Re: Piping Strangeness
Re: Piping Strangeness
- Subject: Re: Piping Strangeness
- From: Sherm Pendley <email@hidden>
- Date: Sat, 30 Nov 2002 15:29:58 -0500
On Saturday, November 30, 2002, at 02:03 PM, mw wrote:
Otherwise, couldn't I just send \n characters at the end of the print
statements to have it flush back?
Yes - that's what I meant by "line-buffered." Every time you send a
newline (\n), Perl outputs whatever has been sent up to that point to
its standard output stream. When the Perl program ends, of course, it
sends whatever is left in its output buffer, newline or not. So, in a
simple 3-line test that sends no newlines, the effect is that no output
gets sent to the parent program until the Perl program ends.
One more question that I forgot to ask the rest of the list. How can I
have
both read and write NSPipes open at the same time?
You can have as many NSPipe instances open as you want - subject to the
system's limit of maximum open file handles of course, which is normally
in the hundreds. You can check that with "ulimit -a" - on my X.I.V
system, it's 256.
It was Perl's line-buffering that was biting you - not a limitation on
NSPipes. Because your Perl program didn't output any newlines, nothing
appeared in its standard output stream until it ended - which didn't
happen until you closed its standard input stream from the parent.

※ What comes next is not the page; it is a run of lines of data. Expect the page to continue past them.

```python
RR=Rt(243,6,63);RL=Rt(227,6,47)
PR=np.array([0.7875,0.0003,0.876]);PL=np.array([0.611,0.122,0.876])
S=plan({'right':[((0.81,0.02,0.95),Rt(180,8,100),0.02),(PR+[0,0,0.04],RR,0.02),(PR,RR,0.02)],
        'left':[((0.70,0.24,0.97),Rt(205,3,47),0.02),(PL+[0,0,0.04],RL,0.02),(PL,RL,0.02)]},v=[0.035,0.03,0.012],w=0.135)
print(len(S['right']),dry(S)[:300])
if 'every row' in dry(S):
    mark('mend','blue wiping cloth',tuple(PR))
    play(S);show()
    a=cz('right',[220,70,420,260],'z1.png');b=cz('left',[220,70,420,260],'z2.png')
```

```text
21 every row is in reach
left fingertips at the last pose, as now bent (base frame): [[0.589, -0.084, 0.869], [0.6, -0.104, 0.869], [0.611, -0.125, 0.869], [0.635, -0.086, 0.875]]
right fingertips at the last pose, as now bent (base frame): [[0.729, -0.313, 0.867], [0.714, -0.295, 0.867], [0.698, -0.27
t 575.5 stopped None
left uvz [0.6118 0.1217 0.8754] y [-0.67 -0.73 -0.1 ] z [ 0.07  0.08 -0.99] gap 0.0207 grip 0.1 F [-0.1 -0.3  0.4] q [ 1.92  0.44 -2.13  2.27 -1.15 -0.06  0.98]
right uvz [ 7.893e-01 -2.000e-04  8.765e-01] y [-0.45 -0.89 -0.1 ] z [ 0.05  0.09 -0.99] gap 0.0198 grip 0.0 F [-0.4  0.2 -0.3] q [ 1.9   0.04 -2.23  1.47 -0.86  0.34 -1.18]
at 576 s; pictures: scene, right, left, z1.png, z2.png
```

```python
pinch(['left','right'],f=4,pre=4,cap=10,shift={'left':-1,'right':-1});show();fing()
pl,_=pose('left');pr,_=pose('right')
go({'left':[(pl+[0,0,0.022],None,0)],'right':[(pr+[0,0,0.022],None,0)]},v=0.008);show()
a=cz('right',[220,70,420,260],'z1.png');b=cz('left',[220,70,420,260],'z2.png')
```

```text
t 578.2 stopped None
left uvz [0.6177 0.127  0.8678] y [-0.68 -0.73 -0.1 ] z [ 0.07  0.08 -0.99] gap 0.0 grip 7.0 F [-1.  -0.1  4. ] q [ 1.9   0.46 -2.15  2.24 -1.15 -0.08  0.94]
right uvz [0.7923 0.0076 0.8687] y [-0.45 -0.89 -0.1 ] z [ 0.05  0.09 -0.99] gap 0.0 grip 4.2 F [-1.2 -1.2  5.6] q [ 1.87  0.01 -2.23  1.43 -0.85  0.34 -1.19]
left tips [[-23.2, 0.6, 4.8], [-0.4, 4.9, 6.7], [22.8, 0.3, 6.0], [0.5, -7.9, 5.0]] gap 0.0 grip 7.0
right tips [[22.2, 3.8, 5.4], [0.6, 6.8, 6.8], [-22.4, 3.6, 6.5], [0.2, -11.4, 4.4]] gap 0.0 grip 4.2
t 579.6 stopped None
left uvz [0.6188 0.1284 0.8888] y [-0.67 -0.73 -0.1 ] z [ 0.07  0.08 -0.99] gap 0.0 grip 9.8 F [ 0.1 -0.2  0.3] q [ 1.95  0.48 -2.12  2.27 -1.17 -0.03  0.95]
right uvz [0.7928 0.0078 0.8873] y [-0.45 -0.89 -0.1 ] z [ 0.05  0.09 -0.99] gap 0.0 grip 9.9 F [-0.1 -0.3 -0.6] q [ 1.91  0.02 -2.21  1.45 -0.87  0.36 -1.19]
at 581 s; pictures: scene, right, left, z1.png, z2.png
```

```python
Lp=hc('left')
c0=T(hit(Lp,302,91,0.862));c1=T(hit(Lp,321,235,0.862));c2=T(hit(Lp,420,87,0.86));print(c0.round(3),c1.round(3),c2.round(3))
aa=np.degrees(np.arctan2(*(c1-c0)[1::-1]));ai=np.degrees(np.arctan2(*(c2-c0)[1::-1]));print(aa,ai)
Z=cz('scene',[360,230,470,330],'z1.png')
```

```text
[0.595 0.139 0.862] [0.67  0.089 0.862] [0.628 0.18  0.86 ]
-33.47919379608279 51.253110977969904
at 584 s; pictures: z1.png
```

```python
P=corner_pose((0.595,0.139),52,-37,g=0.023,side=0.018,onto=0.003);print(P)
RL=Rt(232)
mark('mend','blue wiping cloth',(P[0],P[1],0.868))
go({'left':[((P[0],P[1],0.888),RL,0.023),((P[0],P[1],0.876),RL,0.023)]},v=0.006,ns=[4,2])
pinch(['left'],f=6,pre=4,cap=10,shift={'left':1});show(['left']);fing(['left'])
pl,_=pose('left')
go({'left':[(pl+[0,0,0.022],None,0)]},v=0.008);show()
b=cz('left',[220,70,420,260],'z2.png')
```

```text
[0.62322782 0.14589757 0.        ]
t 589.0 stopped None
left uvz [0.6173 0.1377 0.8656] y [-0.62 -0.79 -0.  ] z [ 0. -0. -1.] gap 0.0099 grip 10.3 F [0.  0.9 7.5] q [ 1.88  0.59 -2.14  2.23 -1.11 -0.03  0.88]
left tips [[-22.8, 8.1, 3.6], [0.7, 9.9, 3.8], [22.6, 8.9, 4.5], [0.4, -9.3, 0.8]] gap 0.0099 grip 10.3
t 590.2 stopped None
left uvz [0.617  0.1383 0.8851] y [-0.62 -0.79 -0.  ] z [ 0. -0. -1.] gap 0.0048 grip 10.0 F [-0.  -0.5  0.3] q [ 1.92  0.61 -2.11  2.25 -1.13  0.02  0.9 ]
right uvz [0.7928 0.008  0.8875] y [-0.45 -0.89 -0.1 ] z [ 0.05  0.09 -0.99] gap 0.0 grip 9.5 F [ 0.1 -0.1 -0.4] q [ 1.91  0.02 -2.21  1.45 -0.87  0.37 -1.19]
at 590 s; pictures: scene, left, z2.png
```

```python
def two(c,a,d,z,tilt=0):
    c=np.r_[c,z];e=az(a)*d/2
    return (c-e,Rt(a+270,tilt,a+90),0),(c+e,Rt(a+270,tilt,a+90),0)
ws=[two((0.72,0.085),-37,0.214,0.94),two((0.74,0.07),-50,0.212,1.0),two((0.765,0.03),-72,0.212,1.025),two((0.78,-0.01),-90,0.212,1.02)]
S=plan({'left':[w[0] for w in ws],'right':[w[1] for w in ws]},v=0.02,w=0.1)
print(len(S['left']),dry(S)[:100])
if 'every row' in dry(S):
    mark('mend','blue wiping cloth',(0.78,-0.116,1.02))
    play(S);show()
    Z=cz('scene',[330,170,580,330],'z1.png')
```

Note that Perl's standard error stream is not buffered - which can lead
to some misleading output, if you're not expecting it. For example:
print ", world!";
print STDERR "Hello";
print "\n";
The above will output "Hello, world!" - which is not quite what you'd
expect at first glance. That's because the "Hello" sent to STDERR is
printed immediately, whereas the output to STDOUT is buffered, and that
buffer isn't flushed until a "\n" is printed.
Suppose, like many folks, you use print statements as a debugging aid
and test your Perl program by running it from a command prompt. If those
debugging messages are sent to STDERR, they can appear in unexpected
spots in your program's output - probably leading to massive confusion
and lots of head-scratching.
On the other hand, if you set $|, like this:
$| = 1;
print ", world!";
print STDERR "Hello";
print "\n";
This prints ", world!Hello", because output to STDOUT is sent
immediately, rather than being buffered and sent line-by-line.
It seems to be quite
cumbersome to have to close one of the pipes every time you want to
perform
a read/write operation. It says in the docs how to go about this by
using a
handle to an NSPipe (and then recommends against doing it) which will
keep
the other pipe (whether that be read or write) from being closed.
I think you're misreading the docs - although that's understandable,
given that you were misled by Perl's buffering behavior.
When you attach an NSPipe instance to an NSTask with (for example)
setStandardInput:, that read end of that NSPipe instance (and *only*
that instance) is closed in the parent task. Similarly, attaching an
NSPipe to a child with setStandardOutput: will close the write end of
that NSPipe instance.
The key part of this is the phrase "that instance." Using
setStandardInput: closes the read end of that pipe because it's a
one-way pipe; the child process' input stream is write-only to the
parent. Similarly, setStandardOutput: closes the write end of that pipe,
because the child process' output stream is read-only to the parent.
Any thoughts on how to get this "handle"?
If you want the child process to read from (or write to) a file, rather
than to the parent process via a pipe, you can open an NSFileHandle and
pass that to setStandardInput: and friends.
What the docs recommend against doing is using pipe() to create a pipe
to the child process, creating an NSFileHandle from that file descriptor
with initWithFileDescriptor:, and passing the resulting NSFileHandle to
NSTask. Opening a pipe to a child task that way will circumvent the
automatic closing of the "wrong" end of the pipe done by NSTask, because
that only happens when NSTask is given an instance of NSPipe, not when
it's given an NSFileHandle instance.
It won't make the pipe two-way, though. All that creating a pipe that
way does is bypass the error checking - pipes are one-way, regardless of
how they're created, and trying to use one the wrong way will produce
errors at best, and a crash at worst.
In other words, if what you want is a pipe - use NSPipe. An NSFileHandle
can be convinced to do the job of a pipe, with the help of some
low-level BSD functions, but you'll be bypassing some sanity checks if
you do it that way, and there's nothing to be gained in return.